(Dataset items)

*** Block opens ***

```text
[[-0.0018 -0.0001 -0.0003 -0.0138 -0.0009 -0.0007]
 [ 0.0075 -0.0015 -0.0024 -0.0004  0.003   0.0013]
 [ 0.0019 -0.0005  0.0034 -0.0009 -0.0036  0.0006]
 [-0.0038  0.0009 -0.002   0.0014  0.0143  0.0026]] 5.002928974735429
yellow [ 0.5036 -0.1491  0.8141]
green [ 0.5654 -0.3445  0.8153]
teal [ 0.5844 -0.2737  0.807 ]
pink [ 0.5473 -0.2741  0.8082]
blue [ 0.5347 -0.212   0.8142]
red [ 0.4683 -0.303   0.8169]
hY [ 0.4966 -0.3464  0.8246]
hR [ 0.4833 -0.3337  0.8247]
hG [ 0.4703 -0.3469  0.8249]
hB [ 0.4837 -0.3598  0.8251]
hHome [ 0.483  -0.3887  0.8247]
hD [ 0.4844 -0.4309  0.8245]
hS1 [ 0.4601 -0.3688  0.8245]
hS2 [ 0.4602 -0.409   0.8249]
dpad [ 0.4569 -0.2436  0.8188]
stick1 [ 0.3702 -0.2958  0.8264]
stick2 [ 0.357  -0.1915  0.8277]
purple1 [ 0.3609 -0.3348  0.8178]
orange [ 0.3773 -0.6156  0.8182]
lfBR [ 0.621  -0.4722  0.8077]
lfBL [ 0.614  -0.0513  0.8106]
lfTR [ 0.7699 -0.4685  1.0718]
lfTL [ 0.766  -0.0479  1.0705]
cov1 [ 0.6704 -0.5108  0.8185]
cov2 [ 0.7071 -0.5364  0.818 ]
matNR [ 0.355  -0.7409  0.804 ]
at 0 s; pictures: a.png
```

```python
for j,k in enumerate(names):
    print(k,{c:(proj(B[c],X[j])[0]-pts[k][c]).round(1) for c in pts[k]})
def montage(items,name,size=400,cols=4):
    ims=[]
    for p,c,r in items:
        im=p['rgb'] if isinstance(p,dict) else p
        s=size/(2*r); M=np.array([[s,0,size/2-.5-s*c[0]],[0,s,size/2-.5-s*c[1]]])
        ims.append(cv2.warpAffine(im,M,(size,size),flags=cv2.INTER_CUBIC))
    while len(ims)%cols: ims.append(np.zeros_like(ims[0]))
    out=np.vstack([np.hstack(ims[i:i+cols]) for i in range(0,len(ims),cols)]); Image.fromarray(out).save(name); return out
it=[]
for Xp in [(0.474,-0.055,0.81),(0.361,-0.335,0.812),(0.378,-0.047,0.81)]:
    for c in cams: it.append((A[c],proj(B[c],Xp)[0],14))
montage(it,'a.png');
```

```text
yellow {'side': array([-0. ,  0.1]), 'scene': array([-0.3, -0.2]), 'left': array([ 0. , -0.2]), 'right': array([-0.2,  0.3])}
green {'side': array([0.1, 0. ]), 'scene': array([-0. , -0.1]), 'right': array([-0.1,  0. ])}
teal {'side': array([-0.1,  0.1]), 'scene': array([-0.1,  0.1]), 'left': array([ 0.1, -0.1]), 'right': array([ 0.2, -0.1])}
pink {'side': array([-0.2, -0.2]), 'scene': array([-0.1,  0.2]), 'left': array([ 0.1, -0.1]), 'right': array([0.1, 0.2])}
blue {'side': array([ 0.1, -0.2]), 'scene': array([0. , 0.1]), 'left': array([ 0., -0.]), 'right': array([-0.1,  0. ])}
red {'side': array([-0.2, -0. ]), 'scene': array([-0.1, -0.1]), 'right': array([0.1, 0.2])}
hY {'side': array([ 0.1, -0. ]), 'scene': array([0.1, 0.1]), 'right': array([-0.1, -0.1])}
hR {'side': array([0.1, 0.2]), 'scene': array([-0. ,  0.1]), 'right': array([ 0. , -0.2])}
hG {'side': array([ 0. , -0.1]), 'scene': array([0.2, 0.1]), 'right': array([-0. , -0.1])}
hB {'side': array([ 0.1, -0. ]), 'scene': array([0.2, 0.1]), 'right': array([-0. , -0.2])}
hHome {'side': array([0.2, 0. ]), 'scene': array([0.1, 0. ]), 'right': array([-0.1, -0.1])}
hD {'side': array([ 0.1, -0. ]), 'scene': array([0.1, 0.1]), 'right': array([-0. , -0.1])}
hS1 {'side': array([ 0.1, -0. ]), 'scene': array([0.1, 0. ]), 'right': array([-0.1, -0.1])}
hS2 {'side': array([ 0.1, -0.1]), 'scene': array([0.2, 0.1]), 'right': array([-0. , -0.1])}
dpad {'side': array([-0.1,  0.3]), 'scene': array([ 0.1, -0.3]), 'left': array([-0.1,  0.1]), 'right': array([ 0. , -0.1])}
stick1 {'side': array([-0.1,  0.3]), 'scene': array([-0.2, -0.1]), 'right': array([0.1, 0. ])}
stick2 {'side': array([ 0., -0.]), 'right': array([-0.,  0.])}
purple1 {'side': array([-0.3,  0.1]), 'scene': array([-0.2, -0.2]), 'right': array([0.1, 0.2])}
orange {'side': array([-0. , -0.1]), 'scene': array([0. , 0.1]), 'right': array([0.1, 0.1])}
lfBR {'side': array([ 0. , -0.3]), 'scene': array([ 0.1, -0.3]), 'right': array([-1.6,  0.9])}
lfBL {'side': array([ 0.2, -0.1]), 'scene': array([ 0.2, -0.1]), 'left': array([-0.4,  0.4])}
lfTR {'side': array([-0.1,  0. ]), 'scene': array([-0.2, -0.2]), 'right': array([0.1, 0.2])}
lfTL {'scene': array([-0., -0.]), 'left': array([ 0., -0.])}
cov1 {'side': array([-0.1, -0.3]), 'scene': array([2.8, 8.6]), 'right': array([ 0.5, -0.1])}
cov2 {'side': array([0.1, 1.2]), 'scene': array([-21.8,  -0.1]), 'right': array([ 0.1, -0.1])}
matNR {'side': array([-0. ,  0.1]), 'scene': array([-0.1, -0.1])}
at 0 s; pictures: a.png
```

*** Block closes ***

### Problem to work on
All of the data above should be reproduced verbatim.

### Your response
```text
[[-0.0018 -0.0001 -0.0003 -0.0138 -0.0009 -0.0007]
 [ 0.0075 -0.0015 -0.0024 -0.0004  0.003   0.0013]
 [ 0.0019 -0.0005  0.0034 -0.0009 -0.0036  0.0006]
 [-0.0038  0.0009 -0.002   0.0014  0.0143  0.0026]] 5.002928974735429
yellow [ 0.5036 -0.1491  0.8141]
green [ 0.5654 -0.3445  0.8153]
teal [ 0.5844 -0.2737  0.807 ]
pink [ 0.5473 -0.2741  0.8082]
blue [ 0.5347 -0.212   0.8142]
red [ 0.4683 -0.303   0.8169]
hY [ 0.4966 -0.3464  0.8246]
hR [ 0.4833 -0.3337  0.8247]
hG [ 0.4703 -0.3469  0.8249]
hB [ 0.4837 -0.3598  0.8251]
hHome [ 0.483  -0.3887  0.8247]
hD [ 0.4844 -0.4309  0.8245]
hS1 [ 0.4601 -0.3688  0.8245]
hS2 [ 0.4602 -0.409   0.8249]
dpad [ 0.4569 -0.2436  0.8188]
stick1 [ 0.3702 -0.2958  0.8264]
stick2 [ 0.357  -0.1915  0.8277]
purple1 [ 0.3609 -0.3348  0.8178]
orange [ 0.3773 -0.6156  0.8182]
lfBR [ 0.621  -0.4722  0.8077]
lfBL [ 0.614  -0.0513  0.8106]
lfTR [ 0.7699 -0.4685  1.0718]
lfTL [ 0.766  -0.0479  1.0705]
cov1 [ 0.6704 -0.5108  0.8185]
cov2 [ 0.7071 -0.5364  0.818 ]
matNR [ 0.355  -0.7409  0.804 ]
at 0 s; pictures: a.png
```

```python
for j,k in enumerate(names):
    print(k,{c:(proj(B[c],X[j])[0]-pts[k][c]).round(1) for c in pts[k]})
def montage(items,name,size=400,cols=4):
    ims=[]
    for p,c,r in items:
        im=p['rgb'] if isinstance(p,dict) else p
        s=size/(2*r); M=np.array([[s,0,size/2-.5-s*c[0]],[0,s,size/2-.5-s*c[1]]])
        ims.append(cv2.warpAffine(im,M,(size,size),flags=cv2.INTER_CUBIC))
    while len(ims)%cols: ims.append(np.zeros_like(ims[0]))
    out=np.vstack([np.hstack(ims[i:i+cols]) for i in range(0,len(ims),cols)]); Image.fromarray(out).save(name); return out
it=[]
for Xp in [(0.474,-0.055,0.81),(0.361,-0.335,0.812),(0.378,-0.047,0.81)]:
    for c in cams: it.append((A[c],proj(B[c],Xp)[0],14))
montage(it,'a.png');
```

```text
yellow {'side': array([-0. ,  0.1]), 'scene': array([-0.3, -0.2]), 'left': array([ 0. , -0.2]), 'right': array([-0.2,  0.3])}
green {'side': array([0.1, 0. ]), 'scene': array([-0. , -0.1]), 'right': array([-0.1,  0. ])}
teal {'side': array([-0.1,  0.1]), 'scene': array([-0.1,  0.1]), 'left': array([ 0.1, -0.1]), 'right': array([ 0.2, -0.1])}
pink {'side': array([-0.2, -0.2]), 'scene': array([-0.1,  0.2]), 'left': array([ 0.1, -0.1]), 'right': array([0.1, 0.2])}
blue {'side': array([ 0.1, -0.2]), 'scene': array([0. , 0.1]), 'left': array([ 0., -0.]), 'right': array([-0.1,  0. ])}
red {'side': array([-0.2, -0. ]), 'scene': array([-0.1, -0.1]), 'right': array([0.1, 0.2])}
hY {'side': array([ 0.1, -0. ]), 'scene': array([0.1, 0.1]), 'right': array([-0.1, -0.1])}
hR {'side': array([0.1, 0.2]), 'scene': array([-0. ,  0.1]), 'right': array([ 0. , -0.2])}
hG {'side': array([ 0. , -0.1]), 'scene': array([0.2, 0.1]), 'right': array([-0. , -0.1])}
hB {'side': array([ 0.1, -0. ]), 'scene': array([0.2, 0.1]), 'right': array([-0. , -0.2])}
hHome {'side': array([0.2, 0. ]), 'scene': array([0.1, 0. ]), 'right': array([-0.1, -0.1])}
hD {'side': array([ 0.1, -0. ]), 'scene': array([0.1, 0.1]), 'right': array([-0. , -0.1])}
hS1 {'side': array([ 0.1, -0. ]), 'scene': array([0.1, 0. ]), 'right': array([-0.1, -0.1])}
hS2 {'side': array([ 0.1, -0.1]), 'scene': array([0.2, 0.1]), 'right': array([-0. , -0.1])}
dpad {'side': array([-0.1,  0.3]), 'scene': array([ 0.1, -0.3]), 'left': array([-0.1,  0.1]), 'right': array([ 0. , -0.1])}
stick1 {'side': array([-0.1,  0.3]), 'scene': array([-0.2, -0.1]), 'right': array([0.1, 0. ])}
stick2 {'side': array([ 0., -0.]), 'right': array([-0.,  0.])}
purple1 {'side': array([-0.3,  0.1]), 'scene': array([-0.2, -0.2]), 'right': array([0.1, 0.2])}
orange {'side': array([-0. , -0.1]), 'scene': array([0. , 0.1]), 'right': array([0.1, 0.1])}
lfBR {'side': array([ 0. , -0.3]), 'scene': array([ 0.1, -0.3]), 'right': array([-1.6,  0.9])}
lfBL {'side': array([ 0.2, -0.1]), 'scene': array([ 0.2, -0.1]), 'left': array([-0.4,  0.4])}
lfTR {'side': array([-0.1,  0. ]), 'scene': array([-0.2, -0.2]), 'right': array([0.1, 0.2])}
lfTL {'scene': array([-0., -0.]), 'left': array([ 0., -0.])}
cov1 {'side': array([-0.1, -0.3]), 'scene': array([2.8, 8.6]), 'right': array([ 0.5, -0.1])}
cov2 {'side': array([0.1, 1.2]), 'scene': array([-21.8,  -0.1]), 'right': array([ 0.1, -0.1])}
matNR {'side': array([-0. ,  0.1]), 'scene': array([-0.1, -0.1])}
at 0 s; pictures: a.png
```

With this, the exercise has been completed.